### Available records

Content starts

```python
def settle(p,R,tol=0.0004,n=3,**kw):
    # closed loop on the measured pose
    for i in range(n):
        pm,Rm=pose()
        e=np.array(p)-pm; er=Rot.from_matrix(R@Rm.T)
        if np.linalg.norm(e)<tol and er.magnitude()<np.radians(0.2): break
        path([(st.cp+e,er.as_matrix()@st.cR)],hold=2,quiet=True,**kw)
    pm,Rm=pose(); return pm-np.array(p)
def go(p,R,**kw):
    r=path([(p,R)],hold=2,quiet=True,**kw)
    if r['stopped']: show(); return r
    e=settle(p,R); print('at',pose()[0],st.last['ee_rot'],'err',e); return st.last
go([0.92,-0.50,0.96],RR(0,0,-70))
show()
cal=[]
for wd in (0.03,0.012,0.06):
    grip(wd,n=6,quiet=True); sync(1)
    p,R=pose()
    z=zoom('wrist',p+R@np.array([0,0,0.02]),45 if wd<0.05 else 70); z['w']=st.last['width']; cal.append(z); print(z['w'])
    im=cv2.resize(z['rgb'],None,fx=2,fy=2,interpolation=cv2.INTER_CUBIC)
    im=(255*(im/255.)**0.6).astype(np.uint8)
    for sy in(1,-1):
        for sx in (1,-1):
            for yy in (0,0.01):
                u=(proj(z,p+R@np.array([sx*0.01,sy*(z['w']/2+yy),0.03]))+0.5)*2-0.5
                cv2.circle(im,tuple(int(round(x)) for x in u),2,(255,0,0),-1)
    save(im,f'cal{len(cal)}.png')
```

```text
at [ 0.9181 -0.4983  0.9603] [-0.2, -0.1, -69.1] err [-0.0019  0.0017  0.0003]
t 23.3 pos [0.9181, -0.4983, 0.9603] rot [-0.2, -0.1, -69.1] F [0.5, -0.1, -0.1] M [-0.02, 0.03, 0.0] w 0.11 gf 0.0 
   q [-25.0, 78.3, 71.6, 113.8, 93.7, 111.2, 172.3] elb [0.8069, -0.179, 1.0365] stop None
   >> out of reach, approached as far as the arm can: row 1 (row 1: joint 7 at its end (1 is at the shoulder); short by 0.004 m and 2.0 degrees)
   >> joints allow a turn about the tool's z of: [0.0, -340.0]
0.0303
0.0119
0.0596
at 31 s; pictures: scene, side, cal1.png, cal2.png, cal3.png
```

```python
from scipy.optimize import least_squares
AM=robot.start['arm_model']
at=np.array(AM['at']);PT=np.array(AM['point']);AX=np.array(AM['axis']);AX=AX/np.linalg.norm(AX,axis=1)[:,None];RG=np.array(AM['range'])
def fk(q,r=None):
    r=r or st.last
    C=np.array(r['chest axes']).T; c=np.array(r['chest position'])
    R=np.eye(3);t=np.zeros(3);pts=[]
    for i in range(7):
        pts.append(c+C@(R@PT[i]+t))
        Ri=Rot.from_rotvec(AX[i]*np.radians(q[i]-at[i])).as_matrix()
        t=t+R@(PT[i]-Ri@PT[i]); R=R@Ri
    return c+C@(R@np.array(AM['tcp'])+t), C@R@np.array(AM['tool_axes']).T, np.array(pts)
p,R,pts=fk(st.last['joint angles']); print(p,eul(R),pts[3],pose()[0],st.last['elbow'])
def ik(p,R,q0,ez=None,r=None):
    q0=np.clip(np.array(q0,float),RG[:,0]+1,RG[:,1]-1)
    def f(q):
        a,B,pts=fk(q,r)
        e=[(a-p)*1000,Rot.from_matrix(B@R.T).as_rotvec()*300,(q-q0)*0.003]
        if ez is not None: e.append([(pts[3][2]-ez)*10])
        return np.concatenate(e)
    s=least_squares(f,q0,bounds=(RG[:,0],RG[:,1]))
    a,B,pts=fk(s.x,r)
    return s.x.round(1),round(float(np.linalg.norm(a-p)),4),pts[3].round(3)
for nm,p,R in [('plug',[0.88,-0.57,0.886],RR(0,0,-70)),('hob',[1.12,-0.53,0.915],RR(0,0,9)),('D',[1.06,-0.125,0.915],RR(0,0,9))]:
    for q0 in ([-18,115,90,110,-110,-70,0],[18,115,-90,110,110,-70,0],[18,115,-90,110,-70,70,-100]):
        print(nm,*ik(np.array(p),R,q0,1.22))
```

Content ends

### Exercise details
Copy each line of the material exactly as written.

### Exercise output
```python
def settle(p,R,tol=0.0004,n=3,**kw):
    # closed loop on the measured pose
    for i in range(n):
        pm,Rm=pose()
        e=np.array(p)-pm; er=Rot.from_matrix(R@Rm.T)
        if np.linalg.norm(e)<tol and er.magnitude()<np.radians(0.2): break
        path([(st.cp+e,er.as_matrix()@st.cR)],hold=2,quiet=True,**kw)
    pm,Rm=pose(); return pm-np.array(p)
def go(p,R,**kw):
    r=path([(p,R)],hold=2,quiet=True,**kw)
    if r['stopped']: show(); return r
    e=settle(p,R); print('at',pose()[0],st.last['ee_rot'],'err',e); return st.last
go([0.92,-0.50,0.96],RR(0,0,-70))
show()
cal=[]
for wd in (0.03,0.012,0.06):
    grip(wd,n=6,quiet=True); sync(1)
    p,R=pose()
    z=zoom('wrist',p+R@np.array([0,0,0.02]),45 if wd<0.05 else 70); z['w']=st.last['width']; cal.append(z); print(z['w'])
    im=cv2.resize(z['rgb'],None,fx=2,fy=2,interpolation=cv2.INTER_CUBIC)
    im=(255*(im/255.)**0.6).astype(np.uint8)
    for sy in(1,-1):
        for sx in (1,-1):
            for yy in (0,0.01):
                u=(proj(z,p+R@np.array([sx*0.01,sy*(z['w']/2+yy),0.03]))+0.5)*2-0.5
                cv2.circle(im,tuple(int(round(x)) for x in u),2,(255,0,0),-1)
    save(im,f'cal{len(cal)}.png')
```

```text
at [ 0.9181 -0.4983  0.9603] [-0.2, -0.1, -69.1] err [-0.0019  0.0017  0.0003]
t 23.3 pos [0.9181, -0.4983, 0.9603] rot [-0.2, -0.1, -69.1] F [0.5, -0.1, -0.1] M [-0.02, 0.03, 0.0] w 0.11 gf 0.0 
   q [-25.0, 78.3, 71.6, 113.8, 93.7, 111.2, 172.3] elb [0.8069, -0.179, 1.0365] stop None
   >> out of reach, approached as far as the arm can: row 1 (row 1: joint 7 at its end (1 is at the shoulder); short by 0.004 m and 2.0 degrees)
   >> joints allow a turn about the tool's z of: [0.0, -340.0]
0.0303
0.0119
0.0596
at 31 s; pictures: scene, side, cal1.png, cal2.png, cal3.png
```

```python
from scipy.optimize import least_squares
AM=robot.start['arm_model']
at=np.array(AM['at']);PT=np.array(AM['point']);AX=np.array(AM['axis']);AX=AX/np.linalg.norm(AX,axis=1)[:,None];RG=np.array(AM['range'])
def fk(q,r=None):
    r=r or st.last
    C=np.array(r['chest axes']).T; c=np.array(r['chest position'])
    R=np.eye(3);t=np.zeros(3);pts=[]
    for i in range(7):
        pts.append(c+C@(R@PT[i]+t))
        Ri=Rot.from_rotvec(AX[i]*np.radians(q[i]-at[i])).as_matrix()
        t=t+R@(PT[i]-Ri@PT[i]); R=R@Ri
    return c+C@(R@np.array(AM['tcp'])+t), C@R@np.array(AM['tool_axes']).T, np.array(pts)
p,R,pts=fk(st.last['joint angles']); print(p,eul(R),pts[3],pose()[0],st.last['elbow'])
def ik(p,R,q0,ez=None,r=None):
    q0=np.clip(np.array(q0,float),RG[:,0]+1,RG[:,1]-1)
    def f(q):
        a,B,pts=fk(q,r)
        e=[(a-p)*1000,Rot.from_matrix(B@R.T).as_rotvec()*300,(q-q0)*0.003]
        if ez is not None: e.append([(pts[3][2]-ez)*10])
        return np.concatenate(e)
    s=least_squares(f,q0,bounds=(RG[:,0],RG[:,1]))
    a,B,pts=fk(s.x,r)
    return s.x.round(1),round(float(np.linalg.norm(a-p)),4),pts[3].round(3)
for nm,p,R in [('plug',[0.88,-0.57,0.886],RR(0,0,-70)),('hob',[1.12,-0.53,0.915],RR(0,0,9)),('D',[1.06,-0.125,0.915],RR(0,0,9))]:
    for q0 in ([-18,115,90,110,-110,-70,0],[18,115,-90,110,110,-70,0],[18,115,-90,110,-70,70,-100]):
        print(nm,*ik(np.array(p),R,q0,1.22))
```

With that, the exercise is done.